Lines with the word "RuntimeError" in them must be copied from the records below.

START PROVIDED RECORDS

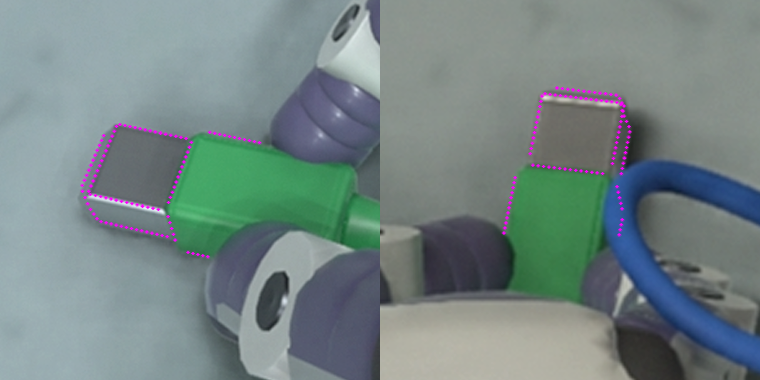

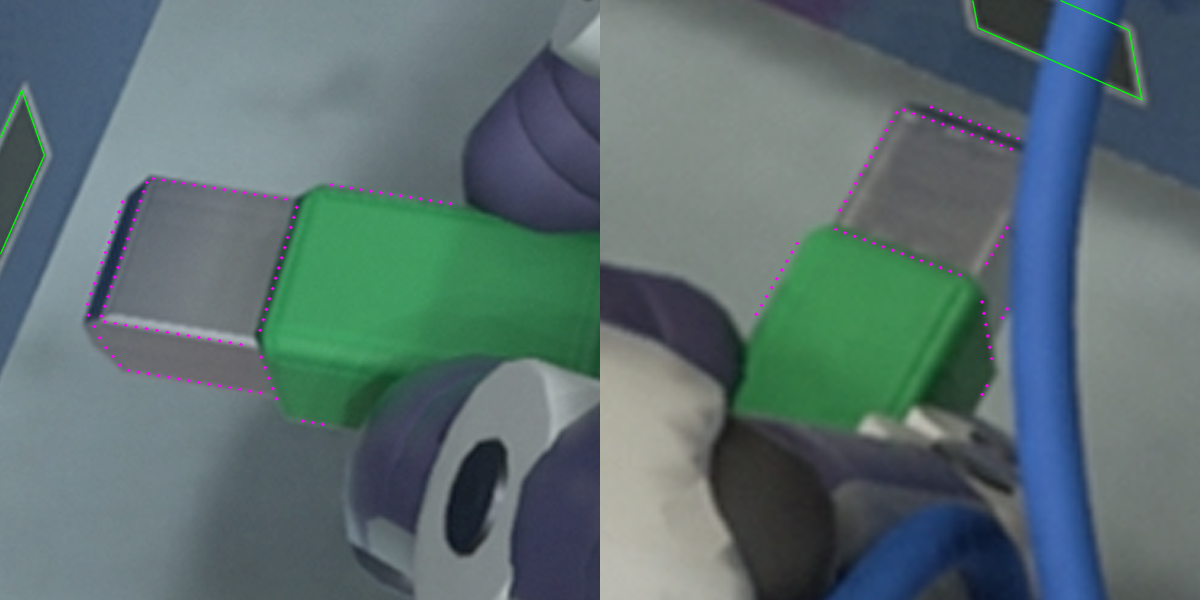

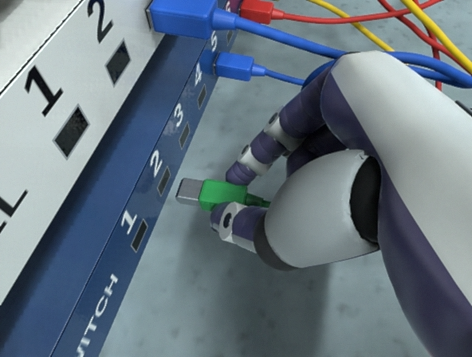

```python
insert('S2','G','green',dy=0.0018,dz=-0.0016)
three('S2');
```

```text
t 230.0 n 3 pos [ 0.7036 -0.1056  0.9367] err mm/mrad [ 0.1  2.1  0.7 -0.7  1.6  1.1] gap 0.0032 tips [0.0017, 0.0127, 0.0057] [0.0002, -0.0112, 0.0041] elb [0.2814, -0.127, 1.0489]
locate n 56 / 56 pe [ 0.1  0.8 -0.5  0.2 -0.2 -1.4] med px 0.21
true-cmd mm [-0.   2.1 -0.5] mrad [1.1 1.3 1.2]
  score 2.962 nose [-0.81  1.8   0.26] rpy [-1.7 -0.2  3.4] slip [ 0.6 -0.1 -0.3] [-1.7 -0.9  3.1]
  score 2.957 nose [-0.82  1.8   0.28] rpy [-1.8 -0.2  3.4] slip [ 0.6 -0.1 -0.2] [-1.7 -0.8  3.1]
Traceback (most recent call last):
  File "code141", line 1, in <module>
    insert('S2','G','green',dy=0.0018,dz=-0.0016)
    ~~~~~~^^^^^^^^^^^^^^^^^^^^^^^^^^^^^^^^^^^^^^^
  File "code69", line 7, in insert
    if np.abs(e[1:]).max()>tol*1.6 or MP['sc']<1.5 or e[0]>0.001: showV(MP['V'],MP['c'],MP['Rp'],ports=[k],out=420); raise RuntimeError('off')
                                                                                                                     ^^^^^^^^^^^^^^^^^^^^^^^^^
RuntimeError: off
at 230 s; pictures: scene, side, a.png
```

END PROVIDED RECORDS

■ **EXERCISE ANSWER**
    if np.abs(e[1:]).max()>tol*1.6 or MP['sc']<1.5 or e[0]>0.001: showV(MP['V'],MP['c'],MP['Rp'],ports=[k],out=420); raise RuntimeError('off')
RuntimeError: off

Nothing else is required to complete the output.